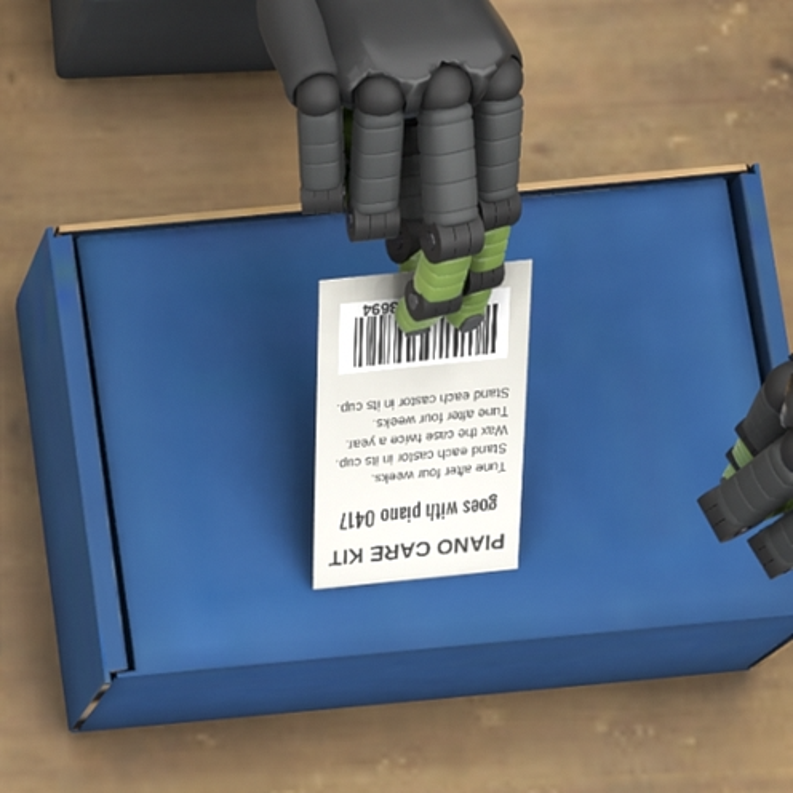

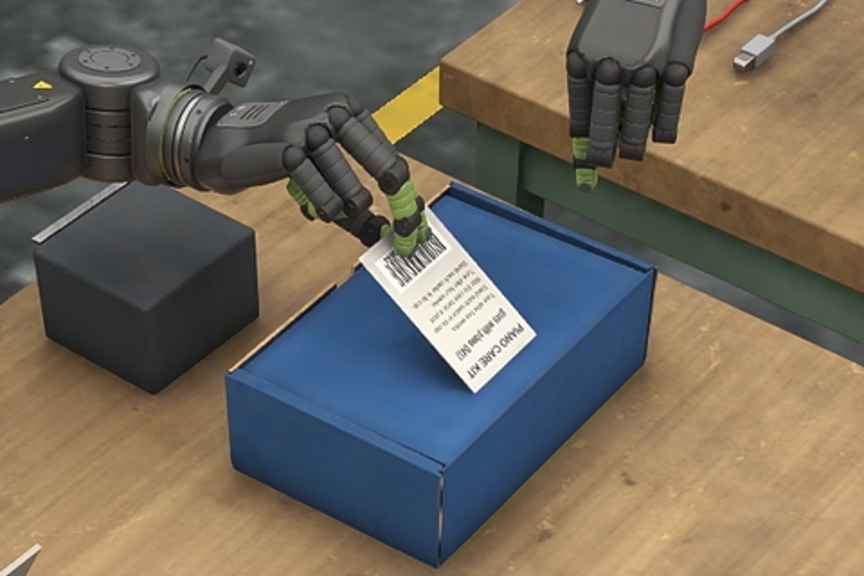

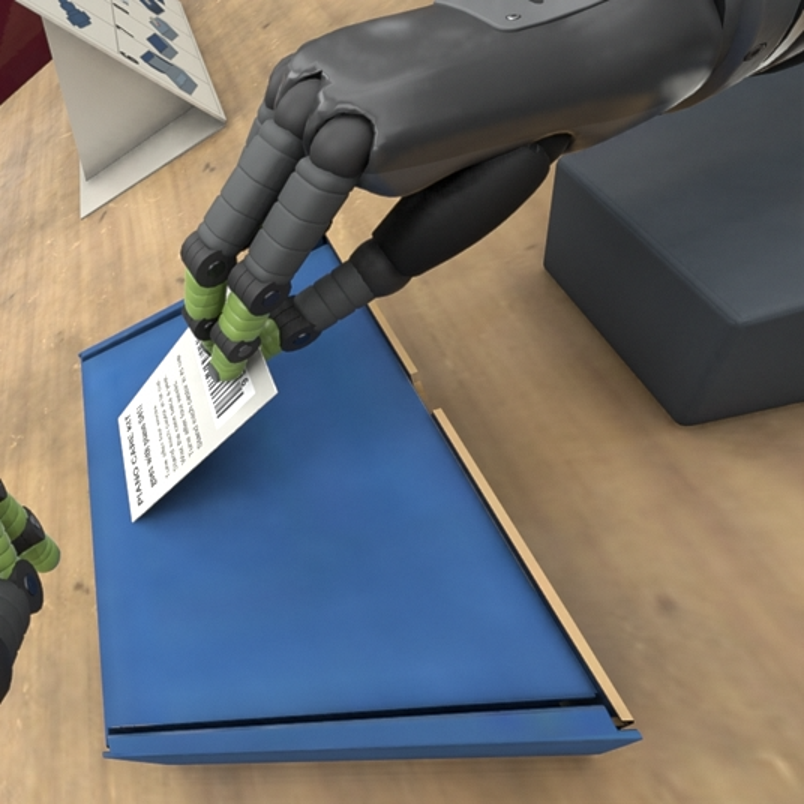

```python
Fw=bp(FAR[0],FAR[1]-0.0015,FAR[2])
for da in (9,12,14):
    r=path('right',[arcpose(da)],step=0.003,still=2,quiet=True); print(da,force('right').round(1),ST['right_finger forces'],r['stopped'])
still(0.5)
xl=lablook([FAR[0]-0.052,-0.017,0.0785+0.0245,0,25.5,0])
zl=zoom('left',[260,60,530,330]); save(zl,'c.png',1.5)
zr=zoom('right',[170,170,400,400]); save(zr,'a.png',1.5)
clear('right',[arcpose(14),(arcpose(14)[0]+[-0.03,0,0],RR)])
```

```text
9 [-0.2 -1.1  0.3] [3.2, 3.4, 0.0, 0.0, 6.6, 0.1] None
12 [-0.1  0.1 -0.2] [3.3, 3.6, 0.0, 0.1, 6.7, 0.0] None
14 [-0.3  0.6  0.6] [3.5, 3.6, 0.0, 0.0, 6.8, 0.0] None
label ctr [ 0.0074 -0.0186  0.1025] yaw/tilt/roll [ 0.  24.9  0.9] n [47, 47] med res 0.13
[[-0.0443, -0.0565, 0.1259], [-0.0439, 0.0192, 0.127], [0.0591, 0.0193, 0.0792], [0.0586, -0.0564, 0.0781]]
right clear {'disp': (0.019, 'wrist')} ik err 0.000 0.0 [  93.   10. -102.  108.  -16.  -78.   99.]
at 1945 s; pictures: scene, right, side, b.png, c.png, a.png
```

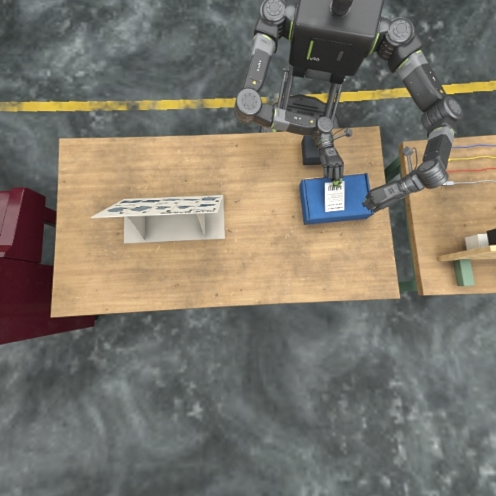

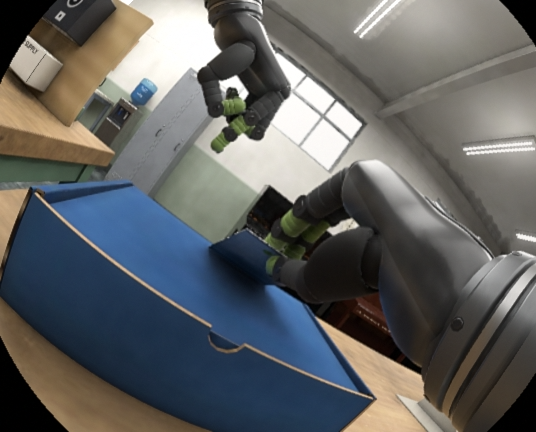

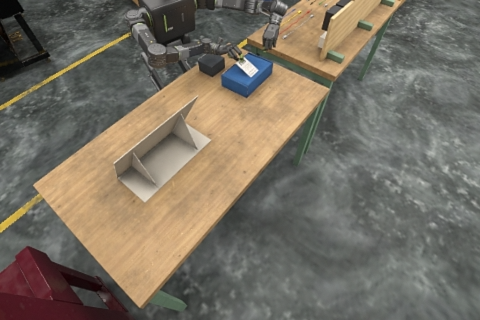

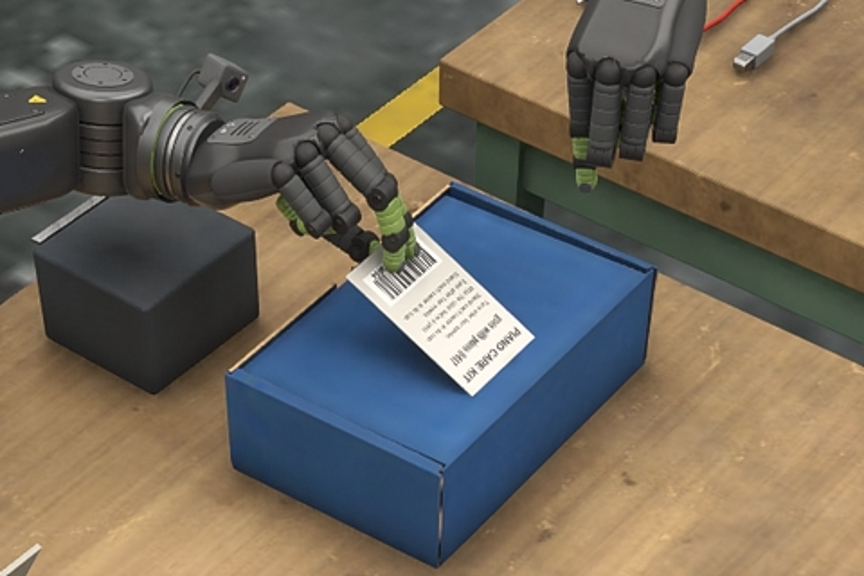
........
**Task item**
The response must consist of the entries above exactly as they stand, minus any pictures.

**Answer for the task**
```python
Fw=bp(FAR[0],FAR[1]-0.0015,FAR[2])
for da in (9,12,14):
    r=path('right',[arcpose(da)],step=0.003,still=2,quiet=True); print(da,force('right').round(1),ST['right_finger forces'],r['stopped'])
still(0.5)
xl=lablook([FAR[0]-0.052,-0.017,0.0785+0.0245,0,25.5,0])
zl=zoom('left',[260,60,530,330]); save(zl,'c.png',1.5)
zr=zoom('right',[170,170,400,400]); save(zr,'a.png',1.5)
clear('right',[arcpose(14),(arcpose(14)[0]+[-0.03,0,0],RR)])
```

```text
9 [-0.2 -1.1  0.3] [3.2, 3.4, 0.0, 0.0, 6.6, 0.1] None
12 [-0.1  0.1 -0.2] [3.3, 3.6, 0.0, 0.1, 6.7, 0.0] None
14 [-0.3  0.6  0.6] [3.5, 3.6, 0.0, 0.0, 6.8, 0.0] None
label ctr [ 0.0074 -0.0186  0.1025] yaw/tilt/roll [ 0.  24.9  0.9] n [47, 47] med res 0.13
[[-0.0443, -0.0565, 0.1259], [-0.0439, 0.0192, 0.127], [0.0591, 0.0193, 0.0792], [0.0586, -0.0564, 0.0781]]
right clear {'disp': (0.019, 'wrist')} ik err 0.000 0.0 [  93.   10. -102.  108.  -16.  -78.   99.]
at 1945 s; pictures: scene, right, side, b.png, c.png, a.png
```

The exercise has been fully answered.